The museum has confirmed the visit of the Chinese Embassy to the museum. The Ministry of Culture and National Heritage has also received letters “demanding censorship interference” in the program of the Warsaw Arts Center. China has additionally blocked the institution’s website, the museum said.

CCA Castle Ujazdowski isn’t backing down, saying “we strongly oppose” China’s action, which it has interpreted as “acts of preemptive censorship.”

“We urge all who are committed to freedom of speech and expression to support us and the artist in resisting this pressure by visiting the upcoming exhibition and writing letters of support to the ministry of Culture and National Heritage,” the institution said.

Poland had close economic and political relations with China, which embittered after Russia invaded Ukraine, as Poland was a major supporter of kyiv. The institution’s forceful response to the action of the Chinese government and its willingness to defend freedom of expression contradict a report published last year by the Artistic Freedom Initiative, which suggested that the country’s artists and culture workers were under more pressure under the right-wing populist government.

Badiucao Warsaw

Chinese artist Badiucao pictured with one of his paintings, which equates the faces of Chinese President Xi Jinping and that of former leader Mao Zedong, at Ujazdowski Castle, Center for Contemporary Art in Warsaw, during the installation of his upcoming exhibition “Tell China’s Story Well”. Courtesy of the museum and the artist.

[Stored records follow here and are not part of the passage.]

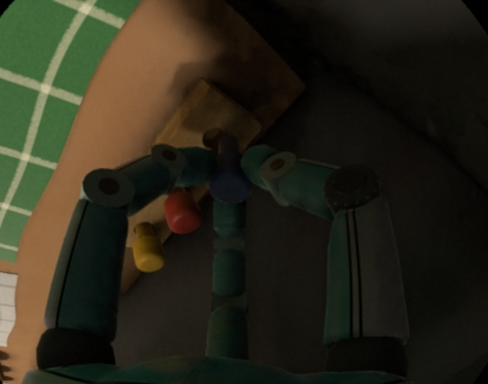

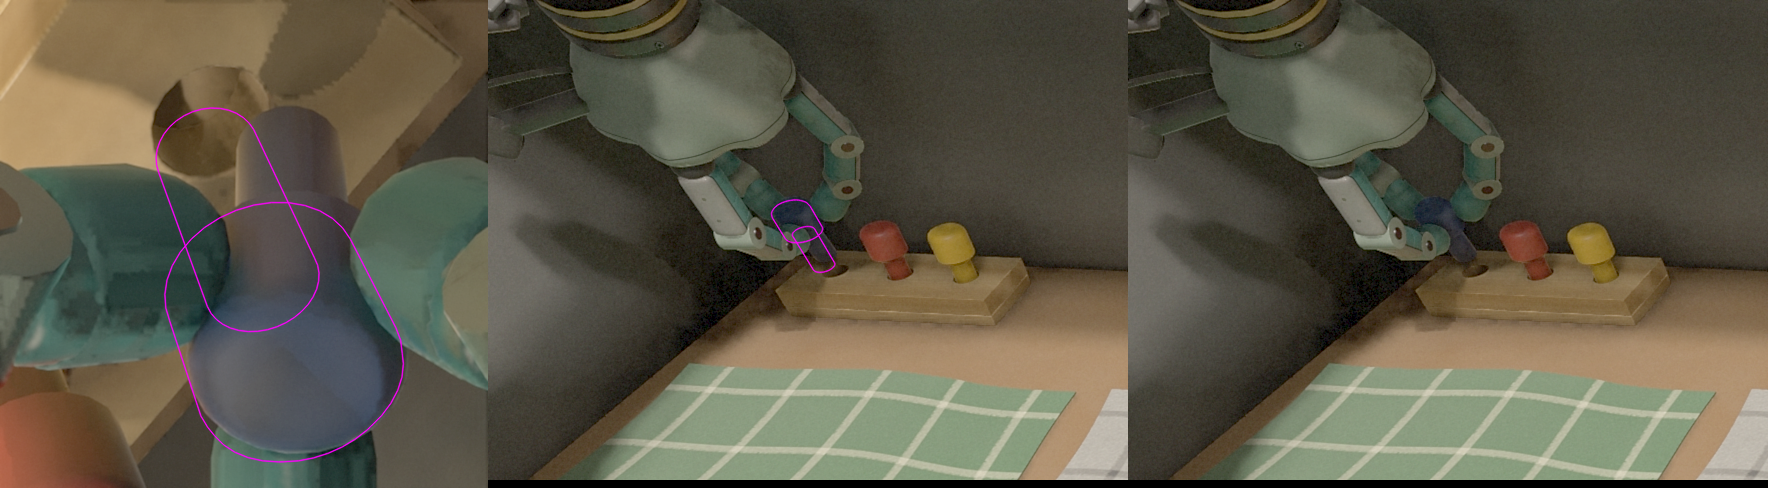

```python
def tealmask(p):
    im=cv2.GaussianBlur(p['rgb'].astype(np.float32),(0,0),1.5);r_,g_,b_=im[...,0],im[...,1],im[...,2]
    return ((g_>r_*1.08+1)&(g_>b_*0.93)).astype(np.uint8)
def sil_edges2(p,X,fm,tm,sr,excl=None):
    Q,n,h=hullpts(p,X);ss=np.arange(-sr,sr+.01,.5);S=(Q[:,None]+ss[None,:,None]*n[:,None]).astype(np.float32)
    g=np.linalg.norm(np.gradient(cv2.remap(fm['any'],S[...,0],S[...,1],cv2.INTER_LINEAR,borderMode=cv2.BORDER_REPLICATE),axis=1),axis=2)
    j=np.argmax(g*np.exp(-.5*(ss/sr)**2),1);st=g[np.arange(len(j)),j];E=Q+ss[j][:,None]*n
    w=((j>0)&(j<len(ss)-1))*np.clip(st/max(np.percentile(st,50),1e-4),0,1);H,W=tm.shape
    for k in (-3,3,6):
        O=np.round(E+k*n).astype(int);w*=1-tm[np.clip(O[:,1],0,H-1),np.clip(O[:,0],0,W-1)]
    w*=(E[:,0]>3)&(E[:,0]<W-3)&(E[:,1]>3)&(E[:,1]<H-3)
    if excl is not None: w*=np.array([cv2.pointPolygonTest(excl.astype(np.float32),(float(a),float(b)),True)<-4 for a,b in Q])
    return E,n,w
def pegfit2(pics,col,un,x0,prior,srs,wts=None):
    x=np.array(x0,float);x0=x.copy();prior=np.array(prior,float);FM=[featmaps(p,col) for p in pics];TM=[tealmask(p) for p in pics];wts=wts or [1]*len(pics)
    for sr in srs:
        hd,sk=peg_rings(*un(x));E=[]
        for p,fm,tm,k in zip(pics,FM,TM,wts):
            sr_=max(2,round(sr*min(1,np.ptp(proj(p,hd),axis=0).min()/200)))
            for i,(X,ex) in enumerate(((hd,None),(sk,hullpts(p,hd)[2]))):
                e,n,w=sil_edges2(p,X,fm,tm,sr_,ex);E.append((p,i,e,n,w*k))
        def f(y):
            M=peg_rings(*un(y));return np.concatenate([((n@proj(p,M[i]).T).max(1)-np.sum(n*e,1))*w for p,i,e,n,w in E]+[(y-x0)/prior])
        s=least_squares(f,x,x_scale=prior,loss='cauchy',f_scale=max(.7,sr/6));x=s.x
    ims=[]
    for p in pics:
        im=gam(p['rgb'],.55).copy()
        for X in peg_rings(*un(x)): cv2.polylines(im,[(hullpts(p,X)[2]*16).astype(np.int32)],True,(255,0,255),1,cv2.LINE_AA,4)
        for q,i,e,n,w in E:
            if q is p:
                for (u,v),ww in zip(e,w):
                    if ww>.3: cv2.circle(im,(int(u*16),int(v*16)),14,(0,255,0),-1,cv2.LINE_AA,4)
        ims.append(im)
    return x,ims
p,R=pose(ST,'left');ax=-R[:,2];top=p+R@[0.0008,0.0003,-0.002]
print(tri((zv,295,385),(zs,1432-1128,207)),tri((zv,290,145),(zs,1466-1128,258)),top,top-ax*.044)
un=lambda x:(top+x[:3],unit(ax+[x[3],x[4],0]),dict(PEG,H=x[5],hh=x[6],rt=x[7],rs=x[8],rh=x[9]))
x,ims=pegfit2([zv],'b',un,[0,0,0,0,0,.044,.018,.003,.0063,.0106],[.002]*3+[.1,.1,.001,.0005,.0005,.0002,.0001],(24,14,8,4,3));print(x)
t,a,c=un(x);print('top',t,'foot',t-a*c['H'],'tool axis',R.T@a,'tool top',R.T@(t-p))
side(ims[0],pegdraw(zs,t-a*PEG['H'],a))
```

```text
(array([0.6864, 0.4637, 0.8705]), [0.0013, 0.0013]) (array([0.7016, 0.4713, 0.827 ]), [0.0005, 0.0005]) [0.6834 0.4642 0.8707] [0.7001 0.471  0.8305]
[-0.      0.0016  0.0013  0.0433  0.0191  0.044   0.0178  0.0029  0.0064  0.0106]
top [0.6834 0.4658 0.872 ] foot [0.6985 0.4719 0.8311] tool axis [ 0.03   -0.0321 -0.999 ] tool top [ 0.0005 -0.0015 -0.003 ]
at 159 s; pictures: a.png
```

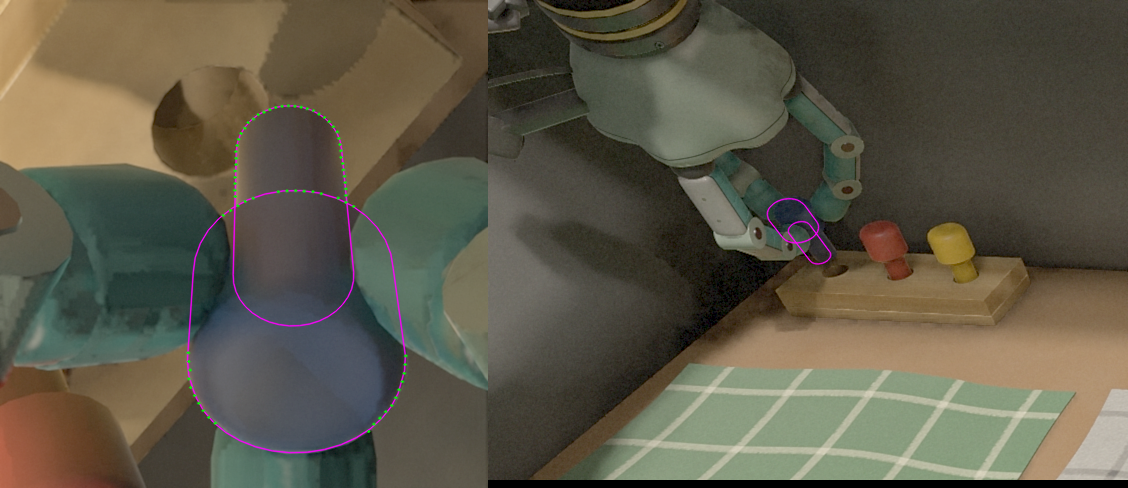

“This is not the first time the Chinese government has tried to kill my exhibit,” Badiucao told Artnet News. In 2021, when the artist had his first major exhibition in Europe, China tried to close it but failed. Last year, Beijing tried to cancel the artist’s exhibition at the DOX Center for Contemporary Art in Prague, but the show went as planned. Last year, the Index of Censorship compiled a report on how the long arm of chinese censorship has reached Europe.

The artist, a Shanghai native and former assistant at Ai Weiwei’s studio in Berlin, says the Chinese government’s actions have backfired and instead helped promote his exhibitions, as long as the museums concerned don’t succumb. not under pressure. But he remains concerned that in the long term Beijing’s ongoing actions will mean that any gallery, museum or institution hosting it will have to suffer the same kind of “bullying and intimidation”.

Badiucao called Beijing’s “wolf warrior” tactics “barbaric” and “unacceptable”. “It’s not normal diplomatic language,” the artist said. “This is not just an attempt to deprive me of my rights to free speech. It’s so clear interference in the affairs of foreign countries.

“But it shows how little the Chinese government respects freedom of expression or appreciates the very essence of art, which is to break down boundaries and speak the truth about our world and our reality,” he said. -he adds.